To prove Łoś’s theorem, we use induction on the complexity of \varphi. For so-called “atomic formulae”, those that can be expressed without use of \neg, \implies, or \exists, this is an easy “almost everywhere” argument. For negation, notice that if \varphi = \neg\psi, then \psi is true almost everywhere iff \varphi is false almost everywhere by the inductive hypothesis. Similarly for implication. For quantification, assume \varphi = \exists x \psi. If \varphi is true in k, then there is an a \in k be such that a satisfies \psi. So the map which is constantly a satisfies \psi by the inductive hypothesis. On the other hand, if \varphi is true in k^\lambda/\mathcal U, then find a map A \in k^\lambda/\mathcal U satisfying \psi. Then there is a a in the image of A which satisfies \psi, since A satisfies \psi almost everywhere. This proves Łoś’s theorem.

We are almost done. The problem is that if we choose any ultrapower of \mathbb R, we have not accomplished anything. In fact if we take \mathbb R^\omega/\delta_0, then the map x \mapsto (x, x, \dots) is an isomorphism \mathbb R \to \mathbb R^\omega/\delta_0, so we have not shown the existence of infinitesimals. This is why we assumed that the ultrafilter \mathcal U was free.

To prove that a free ultrafilter exists, we define a filter \mathcal F to be a measure on a subalgebra \Sigma_{\mathcal F} of 2^\omega valued in {0, 1}, and declare that a filter is free if it is not atomic. Clearly the filter which sends finite sets to 0 and cofinite sets to 1 is non-atomic, so one exists. We order filters by saying that \mathcal F \leq \mathcal G if there is an inclusion of algebras \Sigma_{\mathcal F} \subseteq \Sigma_{\mathcal G}, and \mathcal F agrees with \mathcal G if they agree whenever both are defined, just like in the proof of the Hanh-Banach theorem. By taking limits we see that the supremum of filters is a filter. Now we apply Zorn’s lemma to the space of free filters, which is easily seen to be an ultrafilter.
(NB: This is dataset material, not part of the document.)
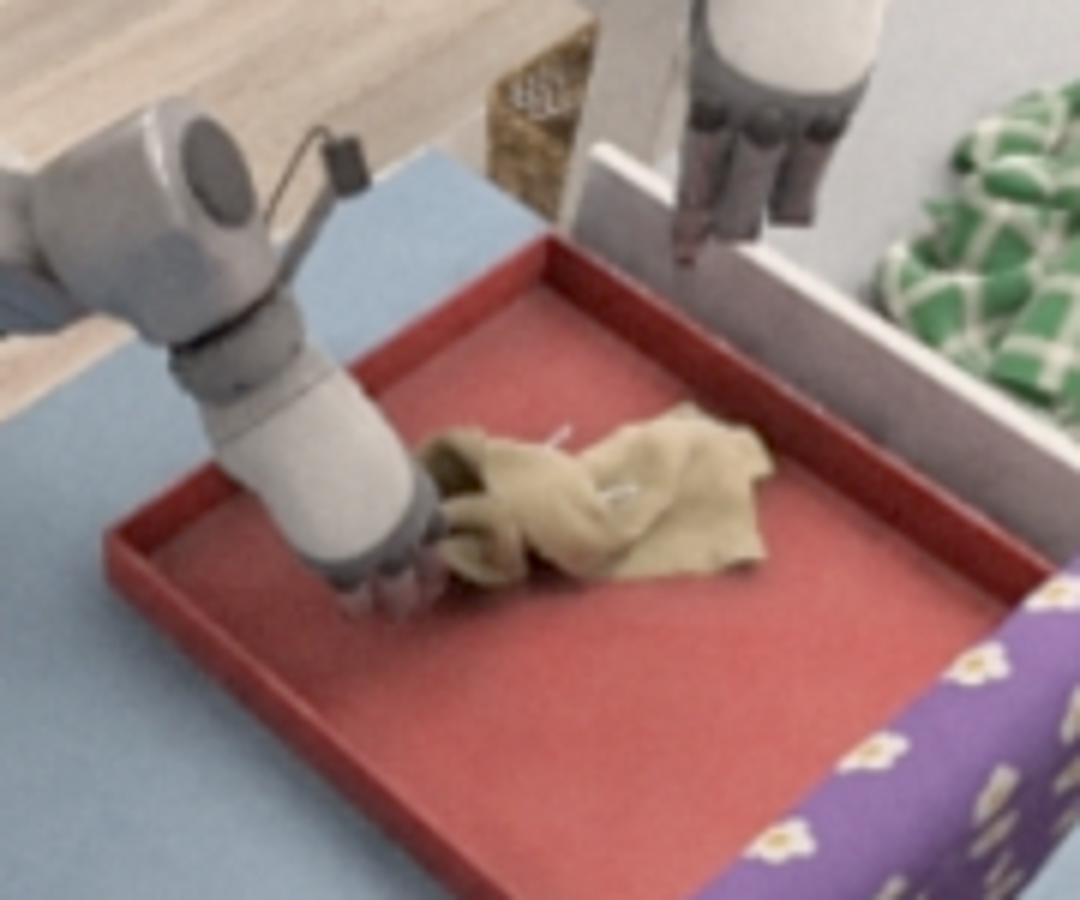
(Unimportant aside: The existence of a \omega-additive free ultrafilter on 2^\omega is a very special property of \omega. It is not true for \mathbb R or most other infinite sets. In fact, if \lambda is uncountable and has a \lambda-additive free ultrafilter on 2^\lambda, we say that \lambda is a measurable cardinal. The existence of a measurable cardinal cannot be proven from the axioms of set theory, and in fact is much stronger than the consistency of said axioms.)
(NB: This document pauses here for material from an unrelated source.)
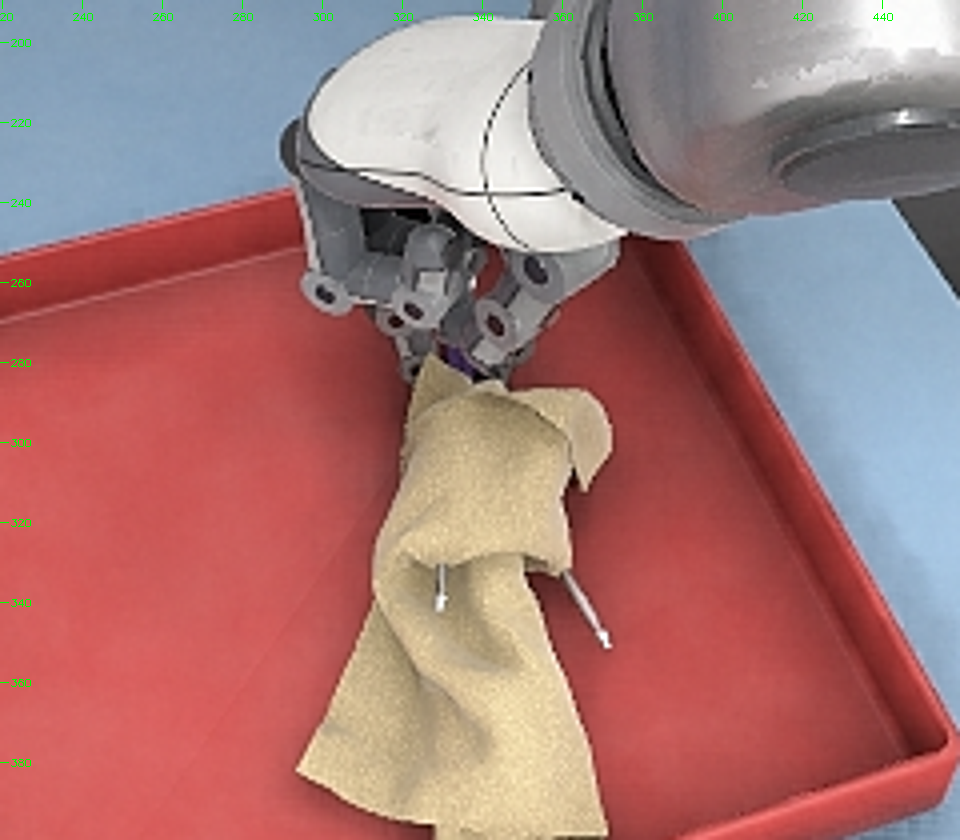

Now if \mathcal U is a free ultrafilter, then the ultrapower \mathbb R^\omega/\mathcal U is by definition the ordered field of nonstandard real numbers. By Łoś’s theorem, any statement which does not require quantifying over infinitely many reals or over sets of reals and is true in \mathbb R is still true in \mathbb R^\omega/\mathcal U. Moreover, the reals embed in \mathbb R^\omega/\mathcal U by the map x \mapsto (x, x, \dots). On the other hand, the sequence (1, 1/2, 1/3, 1/4, \dots), descends to an positive element \varepsilon of \mathbb R^\omega/\mathcal U which is smaller than any standard real number, since it is smaller than any standard real number almost everywhere. So we do have infinitesimals, and the inclusion \mathbb R \to \mathbb R^\omega/\mathcal U is not an isomorphism, as desired.